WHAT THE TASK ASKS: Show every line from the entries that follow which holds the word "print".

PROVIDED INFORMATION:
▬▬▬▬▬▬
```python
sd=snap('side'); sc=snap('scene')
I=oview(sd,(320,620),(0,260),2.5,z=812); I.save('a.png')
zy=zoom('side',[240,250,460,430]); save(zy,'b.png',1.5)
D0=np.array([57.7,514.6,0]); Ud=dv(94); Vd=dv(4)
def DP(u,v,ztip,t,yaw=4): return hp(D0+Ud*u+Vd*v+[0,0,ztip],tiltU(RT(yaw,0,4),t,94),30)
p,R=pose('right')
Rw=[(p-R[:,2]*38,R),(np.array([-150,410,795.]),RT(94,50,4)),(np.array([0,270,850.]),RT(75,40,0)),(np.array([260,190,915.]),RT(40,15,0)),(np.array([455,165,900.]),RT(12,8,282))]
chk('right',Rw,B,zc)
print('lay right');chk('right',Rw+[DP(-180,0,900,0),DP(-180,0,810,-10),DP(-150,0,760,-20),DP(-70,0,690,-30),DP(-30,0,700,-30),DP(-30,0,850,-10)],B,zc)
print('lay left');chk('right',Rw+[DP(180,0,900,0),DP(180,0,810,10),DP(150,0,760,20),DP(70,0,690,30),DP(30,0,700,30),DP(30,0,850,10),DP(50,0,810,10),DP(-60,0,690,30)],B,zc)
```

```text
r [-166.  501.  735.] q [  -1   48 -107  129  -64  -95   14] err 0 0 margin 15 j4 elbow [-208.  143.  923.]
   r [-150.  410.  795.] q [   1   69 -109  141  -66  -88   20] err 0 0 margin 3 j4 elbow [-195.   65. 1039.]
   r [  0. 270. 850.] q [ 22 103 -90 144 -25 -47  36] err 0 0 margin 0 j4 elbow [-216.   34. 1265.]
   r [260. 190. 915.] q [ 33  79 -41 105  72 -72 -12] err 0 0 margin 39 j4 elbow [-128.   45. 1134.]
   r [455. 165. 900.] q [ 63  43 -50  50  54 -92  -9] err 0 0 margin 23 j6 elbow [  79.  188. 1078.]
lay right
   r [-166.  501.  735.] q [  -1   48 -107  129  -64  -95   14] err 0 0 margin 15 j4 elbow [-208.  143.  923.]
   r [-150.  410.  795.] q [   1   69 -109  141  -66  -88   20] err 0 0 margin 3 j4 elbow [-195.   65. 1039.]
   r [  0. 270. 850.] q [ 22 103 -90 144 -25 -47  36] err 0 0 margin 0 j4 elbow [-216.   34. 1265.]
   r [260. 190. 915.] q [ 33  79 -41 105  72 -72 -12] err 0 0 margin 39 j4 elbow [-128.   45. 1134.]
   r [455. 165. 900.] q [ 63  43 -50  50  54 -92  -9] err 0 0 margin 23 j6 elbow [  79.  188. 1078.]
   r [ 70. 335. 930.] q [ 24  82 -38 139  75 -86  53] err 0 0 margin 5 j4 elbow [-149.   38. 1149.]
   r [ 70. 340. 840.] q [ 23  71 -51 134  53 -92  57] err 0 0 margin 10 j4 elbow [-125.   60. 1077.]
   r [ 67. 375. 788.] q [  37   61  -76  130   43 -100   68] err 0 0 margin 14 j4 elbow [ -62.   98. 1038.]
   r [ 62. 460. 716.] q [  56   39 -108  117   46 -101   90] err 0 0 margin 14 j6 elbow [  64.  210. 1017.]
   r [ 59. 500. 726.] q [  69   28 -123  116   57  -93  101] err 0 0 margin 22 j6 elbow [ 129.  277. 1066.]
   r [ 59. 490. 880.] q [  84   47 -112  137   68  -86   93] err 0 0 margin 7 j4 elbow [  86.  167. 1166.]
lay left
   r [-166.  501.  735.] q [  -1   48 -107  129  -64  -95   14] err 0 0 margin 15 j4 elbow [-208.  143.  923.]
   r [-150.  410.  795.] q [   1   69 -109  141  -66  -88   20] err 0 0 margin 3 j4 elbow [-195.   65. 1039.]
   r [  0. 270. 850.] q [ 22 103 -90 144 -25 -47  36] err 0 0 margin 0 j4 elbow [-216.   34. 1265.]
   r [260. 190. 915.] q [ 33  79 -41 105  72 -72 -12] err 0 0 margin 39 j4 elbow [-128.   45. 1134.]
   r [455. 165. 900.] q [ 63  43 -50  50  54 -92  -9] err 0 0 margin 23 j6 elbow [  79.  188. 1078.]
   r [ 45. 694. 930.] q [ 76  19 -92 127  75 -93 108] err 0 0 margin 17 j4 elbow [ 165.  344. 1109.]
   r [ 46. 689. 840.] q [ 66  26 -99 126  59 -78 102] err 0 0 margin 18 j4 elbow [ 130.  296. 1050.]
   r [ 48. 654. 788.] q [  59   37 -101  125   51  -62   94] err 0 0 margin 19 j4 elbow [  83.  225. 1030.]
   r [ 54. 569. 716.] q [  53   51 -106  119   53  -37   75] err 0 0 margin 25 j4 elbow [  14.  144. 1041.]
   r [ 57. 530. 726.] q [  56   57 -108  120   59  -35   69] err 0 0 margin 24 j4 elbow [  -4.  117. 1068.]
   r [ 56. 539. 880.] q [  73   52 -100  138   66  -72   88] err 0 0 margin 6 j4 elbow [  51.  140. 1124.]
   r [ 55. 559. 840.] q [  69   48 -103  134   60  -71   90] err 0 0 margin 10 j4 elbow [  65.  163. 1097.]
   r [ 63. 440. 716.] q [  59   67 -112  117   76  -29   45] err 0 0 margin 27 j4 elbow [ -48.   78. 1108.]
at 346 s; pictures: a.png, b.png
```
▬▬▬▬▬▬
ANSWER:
print('lay right');chk('right',Rw+[DP(-180,0,900,0),DP(-180,0,810,-10),DP(-150,0,760,-20),DP(-70,0,690,-30),DP(-30,0,700,-30),DP(-30,0,850,-10)],B,zc)
print('lay left');chk('right',Rw+[DP(180,0,900,0),DP(180,0,810,10),DP(150,0,760,20),DP(70,0,690,30),DP(30,0,700,30),DP(30,0,850,10),DP(50,0,810,10),DP(-60,0,690,30)],B,zc)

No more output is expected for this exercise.